Capacity determination. Under current law, the 270-day
period for approving or disapproving a TERA also governs the
time within which the Secretary determines a tribe's capacity
to regulate energy development on its tribal lands. The bill
would require that a preliminary capacity determination be made
within 120 days of the date the TERA is submitted to the
Secretary.
Deeming of tribal capacity. The bill would add a new
provision that would consider an Indian tribe to have
sufficient capacity if the Secretary finds that the tribe has
carried out, for three consecutive years without material audit
exceptions, a contract or compact under the Indian Self-
Determination and Education Assistance Act\88\ that includes
activities related to the management of the environment, tribal
land, realty, or natural resources, or if the Indian tribe has
carried out approval of surface leases under the HEARTH Act
without a finding of a compliance violation within the previous
calendar year.
---------------------------------------------------------------------------
\88\25 U.S.C. Sec. Sec. 450 et seq.
---------------------------------------------------------------------------
Statement of reasons for disapproval. Current law requires
the Secretary to ``notify the Indian tribe in writing of the
basis for the disapproval [of a proposed TERA]; . . . identify
what changes or other actions are required to address the
concerns of the Secretary; and . . . provide the Indian tribe
with an opportunity to revise and resubmit'' the TERA.\89\ The
bill would clarify this notice by requiring a detailed written
explanation of each reason for disapproval and the revisions or
changes to the TERA necessary to address each reason.

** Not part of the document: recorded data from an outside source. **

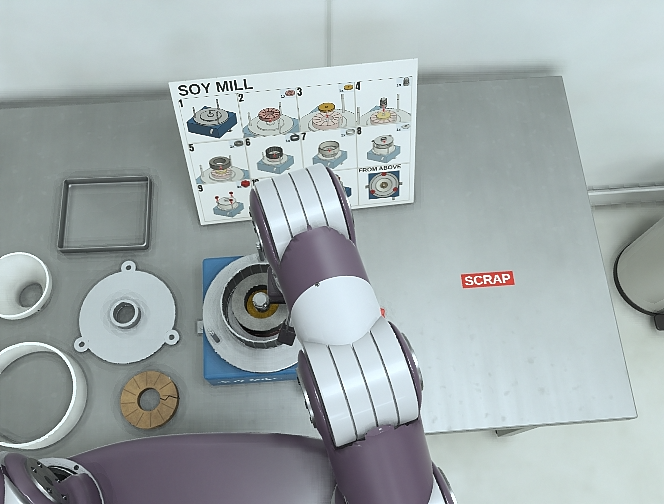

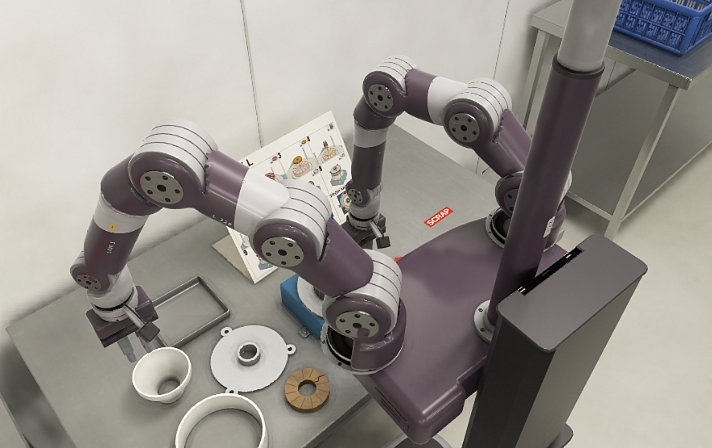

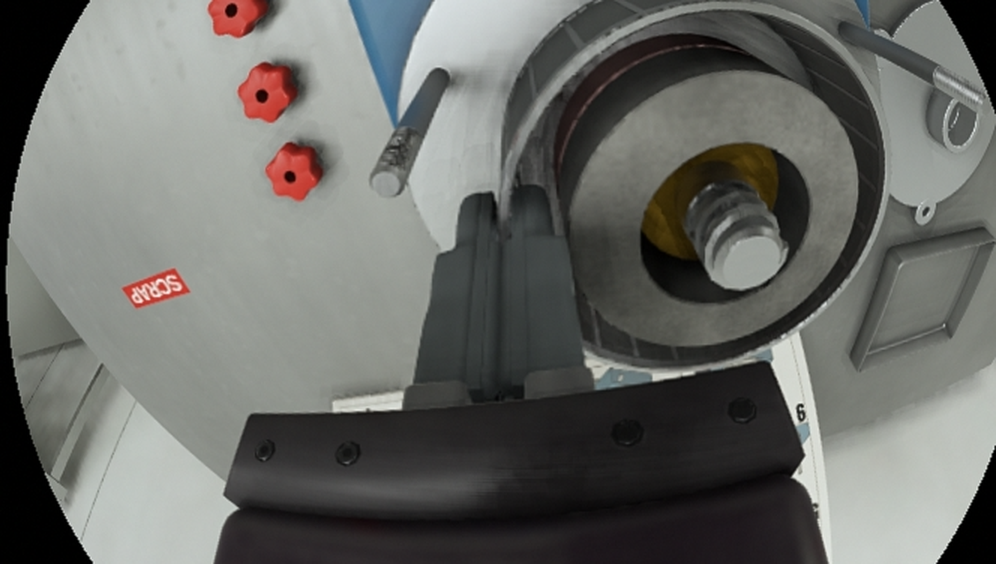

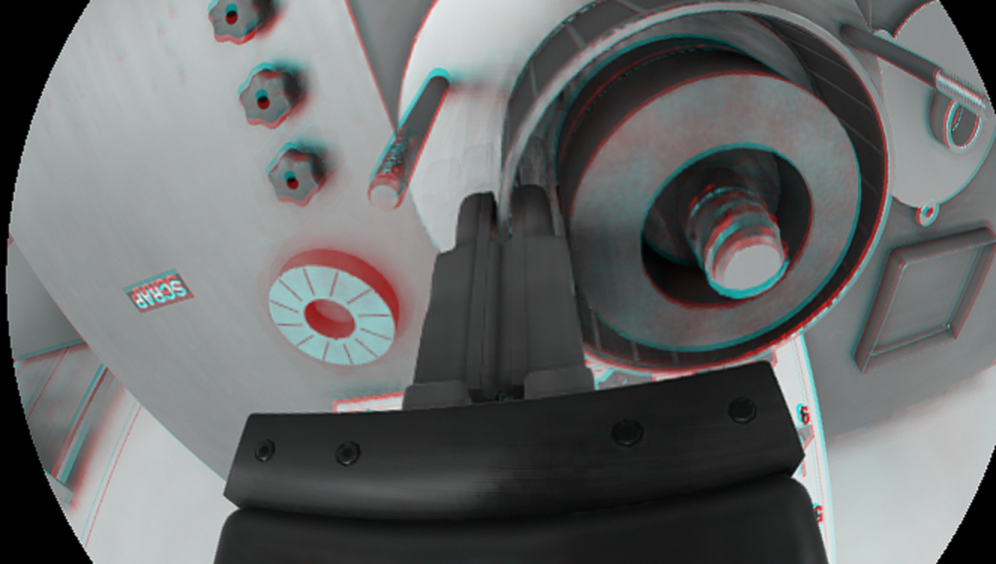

---------------------------------------------------------------------------
\89\25 U.S.C. Sec. 3504(e)(4).
---------------------------------------------------------------------------
Trust responsibility. The bill would clarify the liability
waiver clause in section 3504(e)(6) principally by (1)
including language indicating that the obligations of the
Secretary under section 3504 are part of the trust obligation
of the United States, and (2) adding a clause at the end to the
effect that the waiver clause does not absolve, limit, or
otherwise affect ``the liability, if any, of the United
States'' for terms that are not ``negotiated terms'' or for
``losses that are not the result of a negotiated term,
including losses resulting from the failure of the Secretary to
perform an obligation of the Secretary under this section.''
These changes are not intended to affect the substance of
section 3504(e)(6) in current law, but to clarify that the
liability waiver clause reaches only losses resulting from
``negotiated terms'' and that it is not a blanket waiver
covering all losses.
Interested party petitions. The bill would make clarifying
amendments to section 3504(e)(7) relating to petitions to the
Secretary by ``interested parties.'' The bill would clarify
that the petitioner must demonstrate his or her status as an
interested party with ``substantial evidence'' (current law is
silent on what kind of showing must be made). The bill would
also clarify that the Secretary must determine interested party
status before proceeding to the question of whether the Indian
tribe is or is not out of compliance with the TERA. Finally,
the bill would require the Secretary to dismiss the petition if
the Indian tribe and the interested party agree to resolve the
issues in the petition between themselves.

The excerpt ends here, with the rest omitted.